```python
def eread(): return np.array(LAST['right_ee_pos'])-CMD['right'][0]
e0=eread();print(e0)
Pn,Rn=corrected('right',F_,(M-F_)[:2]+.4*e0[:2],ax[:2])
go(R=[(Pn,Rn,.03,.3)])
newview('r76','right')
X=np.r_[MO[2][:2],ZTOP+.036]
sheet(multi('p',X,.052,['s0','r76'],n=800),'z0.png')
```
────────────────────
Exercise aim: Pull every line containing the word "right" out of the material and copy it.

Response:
def eread(): return np.array(LAST['right_ee_pos'])-CMD['right'][0]
Pn,Rn=corrected('right',F_,(M-F_)[:2]+.4*e0[:2],ax[:2])
newview('r76','right')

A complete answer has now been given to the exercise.